Si la Commission européenne salue une avancée majeure, les associations de défense des droits de l'homme dénoncent un durcissement inacceptable. Elles craignent des détentions prolongées et une violation du droit d'asile. Plusieurs États membres, dont la France et l'Allemagne, ont exprimé des réserves sur la mise en œuvre pratique du texte.

La réforme s'accompagne d'un renforcement des frontières extérieures, avec une augmentation des effectifs de Frontex et le déploiement de nouvelles technologies de surveillance. Les Vingt-Sept espèrent ainsi réduire les arrivées irrégulières, qui ont augmenté de 25% en 2025.
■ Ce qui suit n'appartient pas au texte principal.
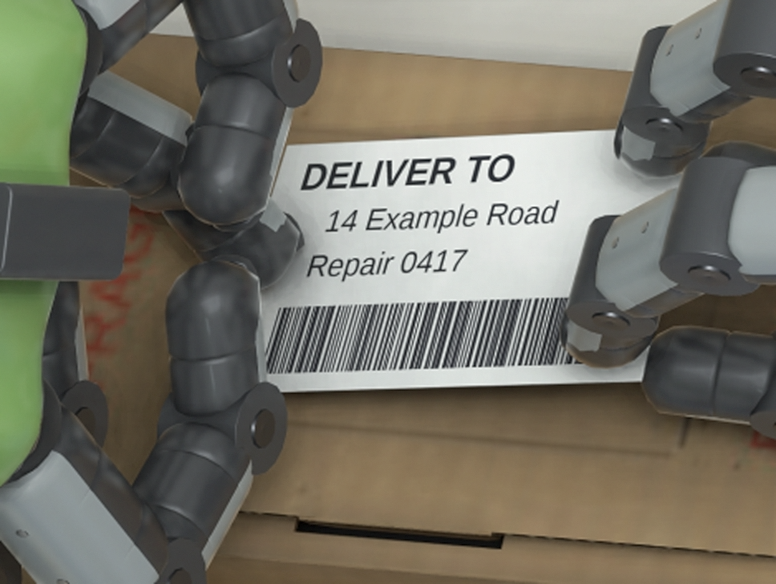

Un test pour la solidarité européenne

La mise en œuvre de cette réforme sera un test pour la solidarité entre États membres. Les pays méditerranéens, en première ligne, réclament un partage plus équitable des responsabilités. Le pacte migratoire, adopté en 2024, prévoyait déjà un mécanisme de solidarité obligatoire, mais son application reste inégale.

Les prochains mois seront décisifs pour évaluer l'efficacité de ces mesures. Bruxelles promet un suivi rigoureux et des ajustements si nécessaire. En attendant, les associations préparent des recours juridiques pour contester certaines dispositions.